Первое, что бросалось в глаза, была необычная упаковка пепси. Все советские прохладительные напитки продавались в уродливых зелёных полулитровых ёмкостях с металлическими крышками. В такую же тару разливали уксус, пиво и даже водку. Бутылки для пепси были другие: изящные, вытянутые, сделанные из прозрачного стекла. Как только эти сосуды по сорок пять копеек за штуку появлялись в магазинах, их моментально сметали с прилавков.
По правде сказать, при всей непрезентабельности советские прохладительные напитки были очень вкусными. В моём детстве в Ленинграде можно было купить три разновидности лимонада – «Буратино», «Дюшес» и просто «Лимонад» без названия. (По вкусу они были примерно одинаковыми и похожими на современный RedBull.) На фоне этих сладких газированных жидкостей желтоватого цвета контрастно выделялся мой любимый «Байкал». Он делался из целого букета пряных трав и эфирных масел: эвкалипта, корня солодки, сибирского женьшеня, лавра, чёрного чая и зверобоя и имел насыщенный коричневый цвет. Пищевая промышленность в СССР не была высокотехнологичной, поэтому заказать разработку синтетического аналога того или иного экстракта было гораздо сложнее, чем организовать сбор настоящих трав. Так что «Байкал» был напитком не просто натуральным, но ещё и наверняка полезным.
Весна пришла
Весной в Ленинграде появлялся особый, исключительно сезонный, напиток – берёзовый сок. Его собирали после апрельских оттепелей, но до первых почек на деревьях. Для этого сначала выбиралась подходящая берёза, затем на её коре делался надрез, к которому крепилась банка или бутылка – в них и капала водянистая сладковатая жидкость. Берёзовый сок можно было купить и в магазине, но многие, включая меня и моих друзей, предпочитали собирать его собственноручно, предпринимая для этого вылазки за город.
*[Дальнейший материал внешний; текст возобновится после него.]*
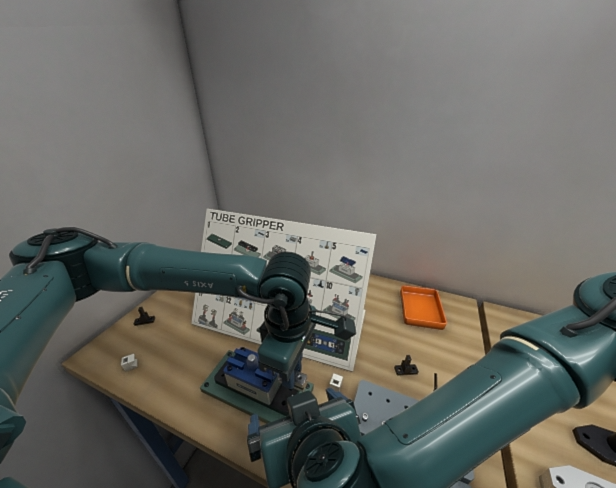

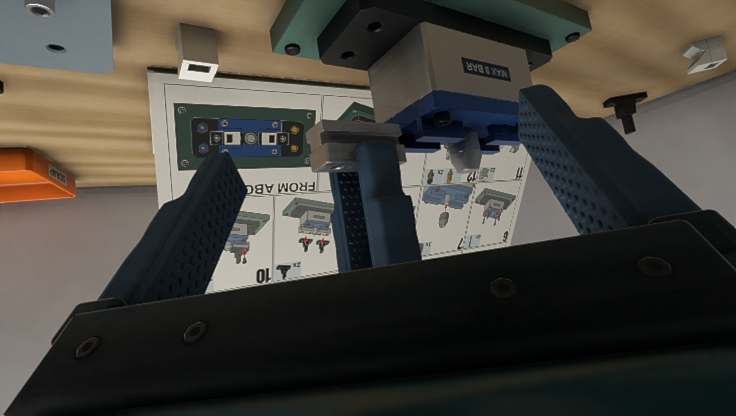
И, наконец, был квас – неоспоримая русская скрепа. Всенародная любовь к квасу пронесена через века, геополитические сдвиги и экономические кризисы. В моём детстве появление на улицах квасных бочек на тележках возвещало приближение лета. Квас был одним из величайших удовольствий в жизни советского ребёнка, наряду с мороженым и иллюзорными бананами. Можно было купить пол-литровую кружку за пять копеек и осушить её на месте, а можно было принести с собой трёхлитровую банку, наполнить её за тридцать копеек до краёв и потом пить квас дома, пока не лопнешь.
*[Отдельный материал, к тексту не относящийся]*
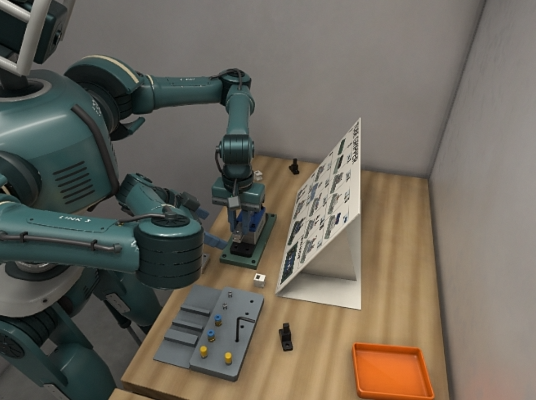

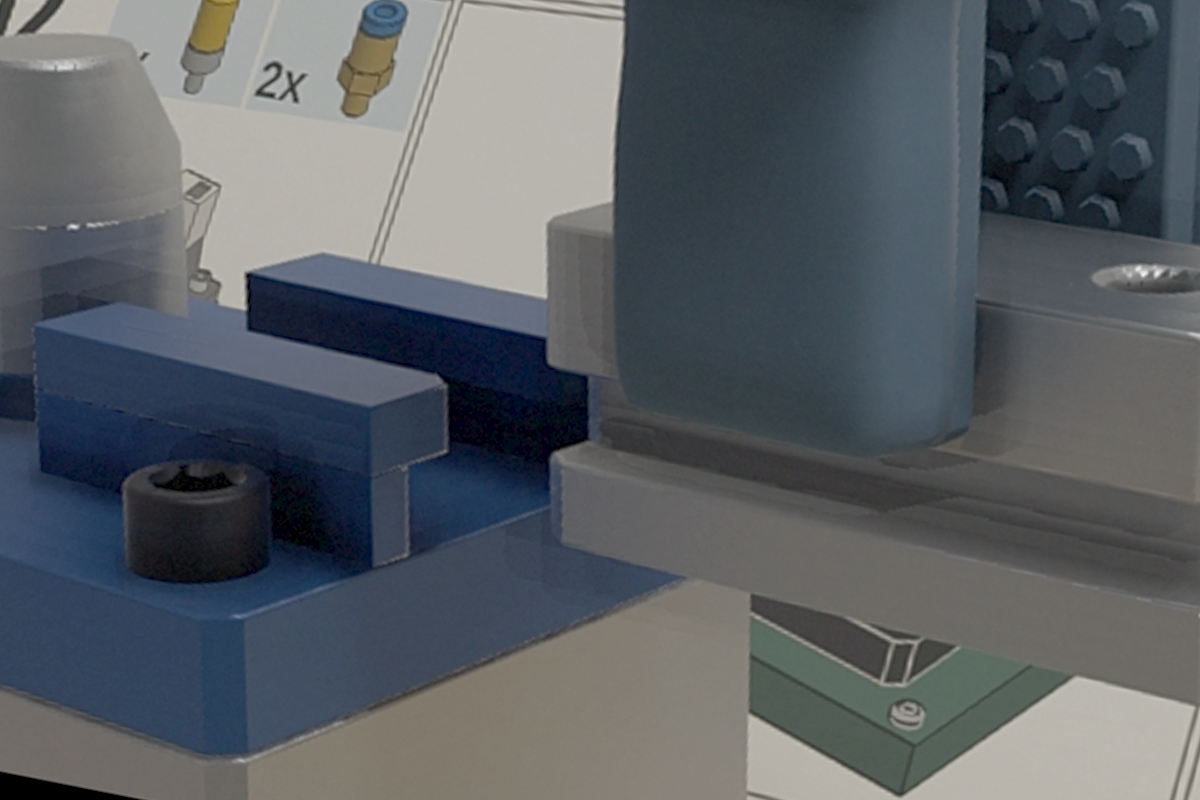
С пепси-колой в СССР пришло ещё одно новшество: киоски продавали её в одноразовых пластиковых стаканчиках. Это было здóрово!
Во-первых, стеклянные кружки, в которые разливали квас, лишь наскоро ополаскивались перед новым употреблением, что было не вполне гигиенично. Бабушка всегда говорила мне: «Не пей из этих общих стаканов, как тебя зовут, мальчик! Кто знает, что там за микробы! Алкоголики тоже из них пьют!» Во-вторых, покупая пепси, мы получали бесплатный пластиковый подарок. Ну какому, скажите, нормальному советскому человеку могло прийти в голову выбросить пластиковый стаканчик, прекрасно годившийся для повторного использования? Этим стаканам была уготована целая череда реинкарнаций: жизнь в качестве элегантных ёмкостей для питья, пепельниц, горшочков для рассады на подоконниках и контейнеров для хранения всевозможных болтиков и гвоздей.
Первый глоток пепси из такого стаканчика в киоске у метро «Кировская» стал для меня настоящим откровением. Всё в этом напитке было ново: его густая до вязкости приторность, его благородный искрящийся тёмный цвет и тугие пузырьки, которые шипели во рту и щекотали нос, прежде чем растаять под языком. Мысль о том, что где-то в дальних странах дети могут пить этот волшебный нектар когда им вздумается, не укладывалась в голове. Это был мой первый глоток далёкого мира, и я точно знал, что хочу ещё.
Глава 5
Ешь, молись, люби Ленина
В СССР разработали новый сорт сарделек и решили отправить образец в американскую лабораторию для независимой экспертизы. Через три недели приходит ответ: «В образце кала паразитов не обнаружено».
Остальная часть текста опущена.